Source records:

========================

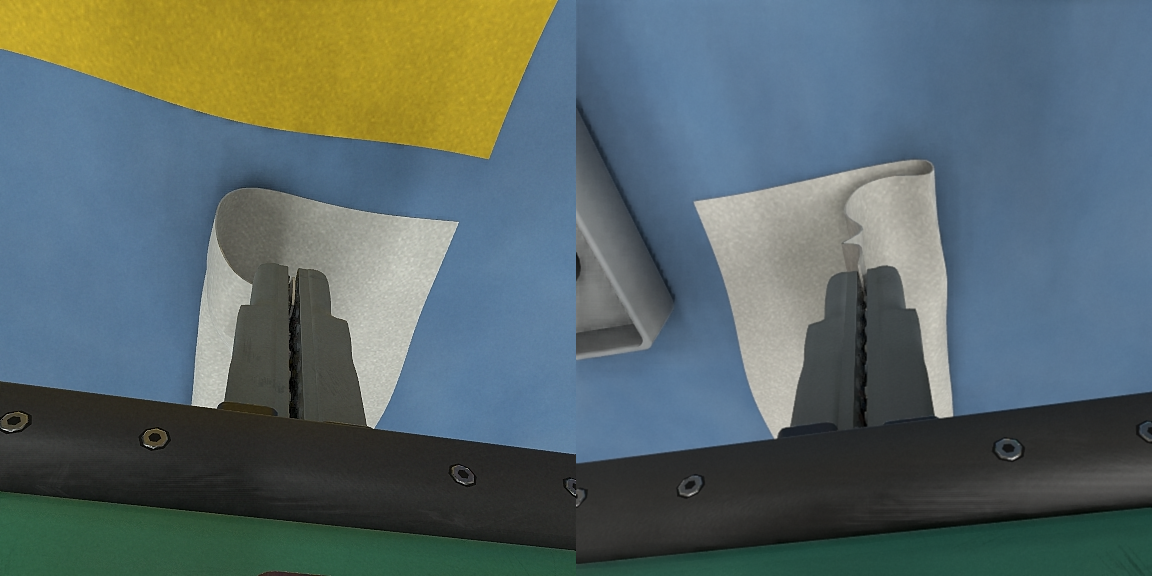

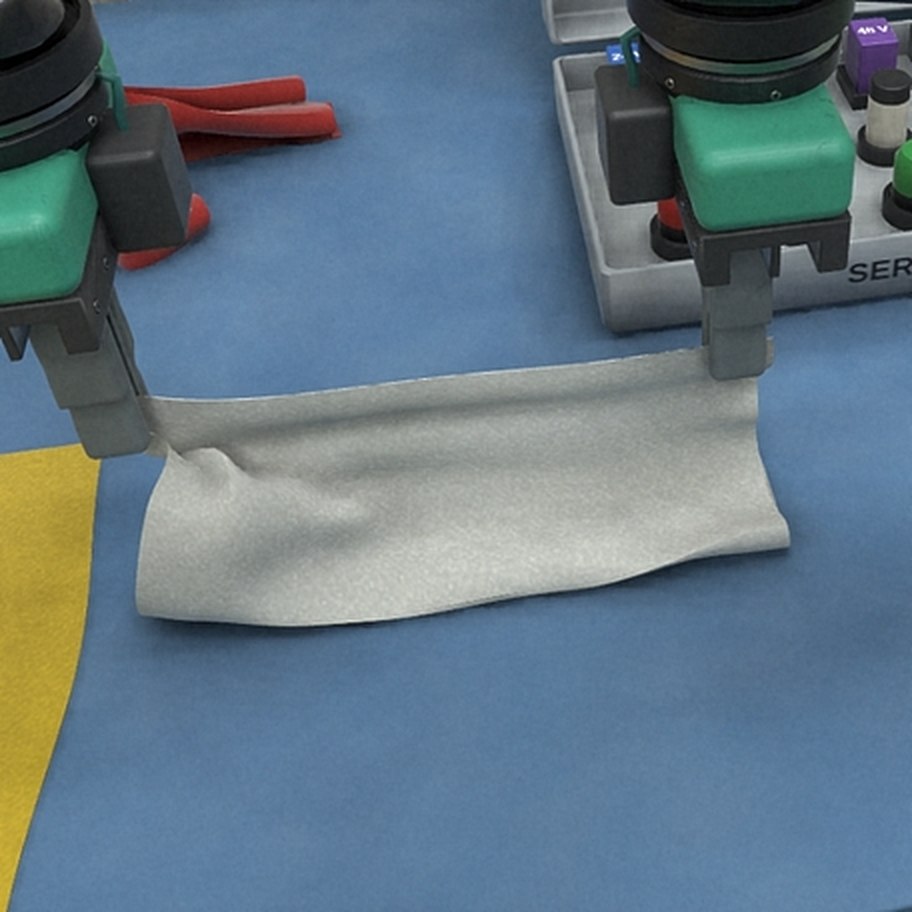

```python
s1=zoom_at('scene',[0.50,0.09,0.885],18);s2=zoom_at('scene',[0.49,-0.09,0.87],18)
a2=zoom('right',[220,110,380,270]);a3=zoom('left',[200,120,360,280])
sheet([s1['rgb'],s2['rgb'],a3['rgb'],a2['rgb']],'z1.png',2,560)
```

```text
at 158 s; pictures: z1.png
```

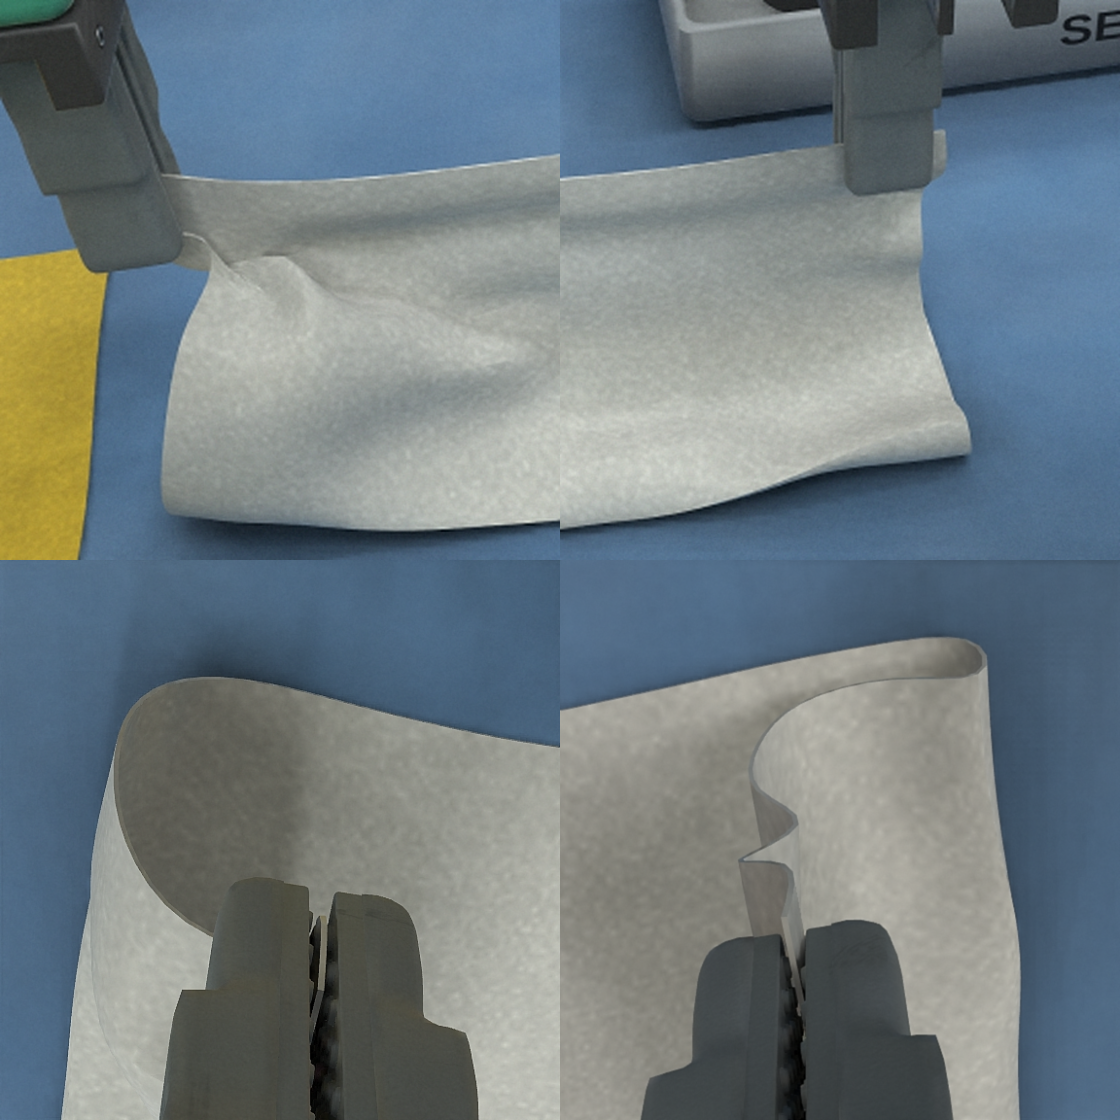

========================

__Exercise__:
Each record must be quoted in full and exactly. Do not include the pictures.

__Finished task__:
```python
s1=zoom_at('scene',[0.50,0.09,0.885],18);s2=zoom_at('scene',[0.49,-0.09,0.87],18)
a2=zoom('right',[220,110,380,270]);a3=zoom('left',[200,120,360,280])
sheet([s1['rgb'],s2['rgb'],a3['rgb'],a2['rgb']],'z1.png',2,560)
```

```text
at 158 s; pictures: z1.png
```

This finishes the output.